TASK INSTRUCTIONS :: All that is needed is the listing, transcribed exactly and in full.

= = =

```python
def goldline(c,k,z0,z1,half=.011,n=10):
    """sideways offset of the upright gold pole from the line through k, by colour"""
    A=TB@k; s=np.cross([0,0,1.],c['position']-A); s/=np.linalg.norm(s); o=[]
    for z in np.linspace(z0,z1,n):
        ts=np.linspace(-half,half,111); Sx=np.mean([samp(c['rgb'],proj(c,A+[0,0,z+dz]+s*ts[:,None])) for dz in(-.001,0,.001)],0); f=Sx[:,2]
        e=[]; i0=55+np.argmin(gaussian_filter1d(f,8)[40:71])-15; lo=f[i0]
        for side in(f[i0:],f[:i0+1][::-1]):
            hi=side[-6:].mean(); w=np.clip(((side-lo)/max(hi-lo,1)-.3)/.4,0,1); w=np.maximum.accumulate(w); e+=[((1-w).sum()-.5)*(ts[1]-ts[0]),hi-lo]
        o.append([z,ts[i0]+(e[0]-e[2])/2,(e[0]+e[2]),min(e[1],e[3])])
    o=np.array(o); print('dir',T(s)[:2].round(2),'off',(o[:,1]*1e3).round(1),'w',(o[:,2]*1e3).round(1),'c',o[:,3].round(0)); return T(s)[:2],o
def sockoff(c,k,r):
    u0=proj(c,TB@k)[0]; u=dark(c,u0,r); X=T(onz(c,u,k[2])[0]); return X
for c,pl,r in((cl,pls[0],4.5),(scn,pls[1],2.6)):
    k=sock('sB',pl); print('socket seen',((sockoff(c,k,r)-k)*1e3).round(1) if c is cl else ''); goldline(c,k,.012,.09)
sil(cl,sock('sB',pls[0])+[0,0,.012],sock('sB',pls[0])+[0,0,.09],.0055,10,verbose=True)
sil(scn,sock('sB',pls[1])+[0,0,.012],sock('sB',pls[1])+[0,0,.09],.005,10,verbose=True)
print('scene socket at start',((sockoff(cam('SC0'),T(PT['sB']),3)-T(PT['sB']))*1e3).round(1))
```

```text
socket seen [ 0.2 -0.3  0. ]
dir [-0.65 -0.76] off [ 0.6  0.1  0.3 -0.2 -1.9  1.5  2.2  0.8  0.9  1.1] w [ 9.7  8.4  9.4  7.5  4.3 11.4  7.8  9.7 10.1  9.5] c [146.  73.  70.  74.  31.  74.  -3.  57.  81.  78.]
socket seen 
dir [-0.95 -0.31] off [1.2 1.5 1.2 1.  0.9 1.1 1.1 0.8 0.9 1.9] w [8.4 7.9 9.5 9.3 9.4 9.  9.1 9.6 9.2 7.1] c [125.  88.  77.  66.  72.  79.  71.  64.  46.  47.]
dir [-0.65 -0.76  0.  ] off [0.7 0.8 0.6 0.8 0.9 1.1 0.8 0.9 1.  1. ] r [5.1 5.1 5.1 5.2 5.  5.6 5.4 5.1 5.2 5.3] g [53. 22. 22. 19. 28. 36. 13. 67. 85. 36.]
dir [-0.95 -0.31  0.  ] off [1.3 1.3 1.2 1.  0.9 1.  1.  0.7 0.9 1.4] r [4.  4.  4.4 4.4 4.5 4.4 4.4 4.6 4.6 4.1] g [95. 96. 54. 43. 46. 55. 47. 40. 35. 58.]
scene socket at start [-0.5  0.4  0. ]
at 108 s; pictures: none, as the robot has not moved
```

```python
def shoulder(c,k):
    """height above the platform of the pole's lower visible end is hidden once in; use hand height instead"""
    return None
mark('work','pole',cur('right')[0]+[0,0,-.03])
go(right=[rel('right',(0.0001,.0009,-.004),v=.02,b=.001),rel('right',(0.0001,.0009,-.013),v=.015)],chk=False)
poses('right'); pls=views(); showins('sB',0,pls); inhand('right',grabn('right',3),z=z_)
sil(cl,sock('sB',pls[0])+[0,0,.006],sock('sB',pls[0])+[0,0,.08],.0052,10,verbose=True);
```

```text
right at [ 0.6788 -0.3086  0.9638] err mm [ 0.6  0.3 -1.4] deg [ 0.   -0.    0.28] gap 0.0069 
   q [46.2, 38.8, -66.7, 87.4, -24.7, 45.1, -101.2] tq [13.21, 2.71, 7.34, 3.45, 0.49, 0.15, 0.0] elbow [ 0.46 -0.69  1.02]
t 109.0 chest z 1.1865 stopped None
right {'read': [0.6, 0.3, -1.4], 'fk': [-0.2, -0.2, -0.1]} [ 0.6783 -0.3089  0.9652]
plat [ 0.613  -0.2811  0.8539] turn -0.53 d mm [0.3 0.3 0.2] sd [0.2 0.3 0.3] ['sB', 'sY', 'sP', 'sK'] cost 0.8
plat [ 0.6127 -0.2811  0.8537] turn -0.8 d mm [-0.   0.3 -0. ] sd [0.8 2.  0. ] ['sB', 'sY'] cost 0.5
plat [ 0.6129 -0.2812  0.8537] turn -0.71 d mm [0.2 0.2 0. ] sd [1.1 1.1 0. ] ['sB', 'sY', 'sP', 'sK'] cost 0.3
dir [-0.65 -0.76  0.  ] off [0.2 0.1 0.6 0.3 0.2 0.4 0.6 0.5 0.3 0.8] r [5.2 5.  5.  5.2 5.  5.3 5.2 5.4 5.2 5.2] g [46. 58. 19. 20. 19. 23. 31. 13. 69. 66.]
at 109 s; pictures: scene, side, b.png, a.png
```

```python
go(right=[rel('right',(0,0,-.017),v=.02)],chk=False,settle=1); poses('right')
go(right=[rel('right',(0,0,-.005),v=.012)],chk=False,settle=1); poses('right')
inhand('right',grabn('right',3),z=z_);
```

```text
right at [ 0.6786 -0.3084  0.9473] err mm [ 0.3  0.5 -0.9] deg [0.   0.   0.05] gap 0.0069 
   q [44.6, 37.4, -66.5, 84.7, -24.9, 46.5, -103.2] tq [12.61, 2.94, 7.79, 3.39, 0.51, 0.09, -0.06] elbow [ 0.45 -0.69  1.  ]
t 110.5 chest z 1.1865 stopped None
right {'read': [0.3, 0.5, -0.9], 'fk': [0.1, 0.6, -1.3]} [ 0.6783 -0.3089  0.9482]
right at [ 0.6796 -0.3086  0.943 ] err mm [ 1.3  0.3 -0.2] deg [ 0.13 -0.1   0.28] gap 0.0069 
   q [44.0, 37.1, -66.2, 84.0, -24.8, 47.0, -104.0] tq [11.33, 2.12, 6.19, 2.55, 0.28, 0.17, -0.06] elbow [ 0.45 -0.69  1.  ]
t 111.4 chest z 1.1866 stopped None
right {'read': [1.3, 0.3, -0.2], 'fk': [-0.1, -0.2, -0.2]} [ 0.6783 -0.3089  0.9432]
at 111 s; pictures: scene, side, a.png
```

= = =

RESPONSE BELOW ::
```python
def goldline(c,k,z0,z1,half=.011,n=10):
    """sideways offset of the upright gold pole from the line through k, by colour"""
    A=TB@k; s=np.cross([0,0,1.],c['position']-A); s/=np.linalg.norm(s); o=[]
    for z in np.linspace(z0,z1,n):
        ts=np.linspace(-half,half,111); Sx=np.mean([samp(c['rgb'],proj(c,A+[0,0,z+dz]+s*ts[:,None])) for dz in(-.001,0,.001)],0); f=Sx[:,2]
        e=[]; i0=55+np.argmin(gaussian_filter1d(f,8)[40:71])-15; lo=f[i0]
        for side in(f[i0:],f[:i0+1][::-1]):
            hi=side[-6:].mean(); w=np.clip(((side-lo)/max(hi-lo,1)-.3)/.4,0,1); w=np.maximum.accumulate(w); e+=[((1-w).sum()-.5)*(ts[1]-ts[0]),hi-lo]
        o.append([z,ts[i0]+(e[0]-e[2])/2,(e[0]+e[2]),min(e[1],e[3])])
    o=np.array(o); print('dir',T(s)[:2].round(2),'off',(o[:,1]*1e3).round(1),'w',(o[:,2]*1e3).round(1),'c',o[:,3].round(0)); return T(s)[:2],o
def sockoff(c,k,r):
    u0=proj(c,TB@k)[0]; u=dark(c,u0,r); X=T(onz(c,u,k[2])[0]); return X
for c,pl,r in((cl,pls[0],4.5),(scn,pls[1],2.6)):
    k=sock('sB',pl); print('socket seen',((sockoff(c,k,r)-k)*1e3).round(1) if c is cl else ''); goldline(c,k,.012,.09)
sil(cl,sock('sB',pls[0])+[0,0,.012],sock('sB',pls[0])+[0,0,.09],.0055,10,verbose=True)
sil(scn,sock('sB',pls[1])+[0,0,.012],sock('sB',pls[1])+[0,0,.09],.005,10,verbose=True)
print('scene socket at start',((sockoff(cam('SC0'),T(PT['sB']),3)-T(PT['sB']))*1e3).round(1))
```

```text
socket seen [ 0.2 -0.3  0. ]
dir [-0.65 -0.76] off [ 0.6  0.1  0.3 -0.2 -1.9  1.5  2.2  0.8  0.9  1.1] w [ 9.7  8.4  9.4  7.5  4.3 11.4  7.8  9.7 10.1  9.5] c [146.  73.  70.  74.  31.  74.  -3.  57.  81.  78.]
socket seen 
dir [-0.95 -0.31] off [1.2 1.5 1.2 1.  0.9 1.1 1.1 0.8 0.9 1.9] w [8.4 7.9 9.5 9.3 9.4 9.  9.1 9.6 9.2 7.1] c [125.  88.  77.  66.  72.  79.  71.  64.  46.  47.]
dir [-0.65 -0.76  0.  ] off [0.7 0.8 0.6 0.8 0.9 1.1 0.8 0.9 1.  1. ] r [5.1 5.1 5.1 5.2 5.  5.6 5.4 5.1 5.2 5.3] g [53. 22. 22. 19. 28. 36. 13. 67. 85. 36.]
dir [-0.95 -0.31  0.  ] off [1.3 1.3 1.2 1.  0.9 1.  1.  0.7 0.9 1.4] r [4.  4.  4.4 4.4 4.5 4.4 4.4 4.6 4.6 4.1] g [95. 96. 54. 43. 46. 55. 47. 40. 35. 58.]
scene socket at start [-0.5  0.4  0. ]
at 108 s; pictures: none, as the robot has not moved
```

```python
def shoulder(c,k):
    """height above the platform of the pole's lower visible end is hidden once in; use hand height instead"""
    return None
mark('work','pole',cur('right')[0]+[0,0,-.03])
go(right=[rel('right',(0.0001,.0009,-.004),v=.02,b=.001),rel('right',(0.0001,.0009,-.013),v=.015)],chk=False)
poses('right'); pls=views(); showins('sB',0,pls); inhand('right',grabn('right',3),z=z_)
sil(cl,sock('sB',pls[0])+[0,0,.006],sock('sB',pls[0])+[0,0,.08],.0052,10,verbose=True);
```

```text
right at [ 0.6788 -0.3086  0.9638] err mm [ 0.6  0.3 -1.4] deg [ 0.   -0.    0.28] gap 0.0069 
   q [46.2, 38.8, -66.7, 87.4, -24.7, 45.1, -101.2] tq [13.21, 2.71, 7.34, 3.45, 0.49, 0.15, 0.0] elbow [ 0.46 -0.69  1.02]
t 109.0 chest z 1.1865 stopped None
right {'read': [0.6, 0.3, -1.4], 'fk': [-0.2, -0.2, -0.1]} [ 0.6783 -0.3089  0.9652]
plat [ 0.613  -0.2811  0.8539] turn -0.53 d mm [0.3 0.3 0.2] sd [0.2 0.3 0.3] ['sB', 'sY', 'sP', 'sK'] cost 0.8
plat [ 0.6127 -0.2811  0.8537] turn -0.8 d mm [-0.   0.3 -0. ] sd [0.8 2.  0. ] ['sB', 'sY'] cost 0.5
plat [ 0.6129 -0.2812  0.8537] turn -0.71 d mm [0.2 0.2 0. ] sd [1.1 1.1 0. ] ['sB', 'sY', 'sP', 'sK'] cost 0.3
dir [-0.65 -0.76  0.  ] off [0.2 0.1 0.6 0.3 0.2 0.4 0.6 0.5 0.3 0.8] r [5.2 5.  5.  5.2 5.  5.3 5.2 5.4 5.2 5.2] g [46. 58. 19. 20. 19. 23. 31. 13. 69. 66.]
at 109 s; pictures: scene, side, b.png, a.png
```

```python
go(right=[rel('right',(0,0,-.017),v=.02)],chk=False,settle=1); poses('right')
go(right=[rel('right',(0,0,-.005),v=.012)],chk=False,settle=1); poses('right')
inhand('right',grabn('right',3),z=z_);
```

```text
right at [ 0.6786 -0.3084  0.9473] err mm [ 0.3  0.5 -0.9] deg [0.   0.   0.05] gap 0.0069 
   q [44.6, 37.4, -66.5, 84.7, -24.9, 46.5, -103.2] tq [12.61, 2.94, 7.79, 3.39, 0.51, 0.09, -0.06] elbow [ 0.45 -0.69  1.  ]
t 110.5 chest z 1.1865 stopped None
right {'read': [0.3, 0.5, -0.9], 'fk': [0.1, 0.6, -1.3]} [ 0.6783 -0.3089  0.9482]
right at [ 0.6796 -0.3086  0.943 ] err mm [ 1.3  0.3 -0.2] deg [ 0.13 -0.1   0.28] gap 0.0069 
   q [44.0, 37.1, -66.2, 84.0, -24.8, 47.0, -104.0] tq [11.33, 2.12, 6.19, 2.55, 0.28, 0.17, -0.06] elbow [ 0.45 -0.69  1.  ]
t 111.4 chest z 1.1866 stopped None
right {'read': [1.3, 0.3, -0.2], 'fk': [-0.1, -0.2, -0.2]} [ 0.6783 -0.3089  0.9432]
at 111 s; pictures: scene, side, a.png
```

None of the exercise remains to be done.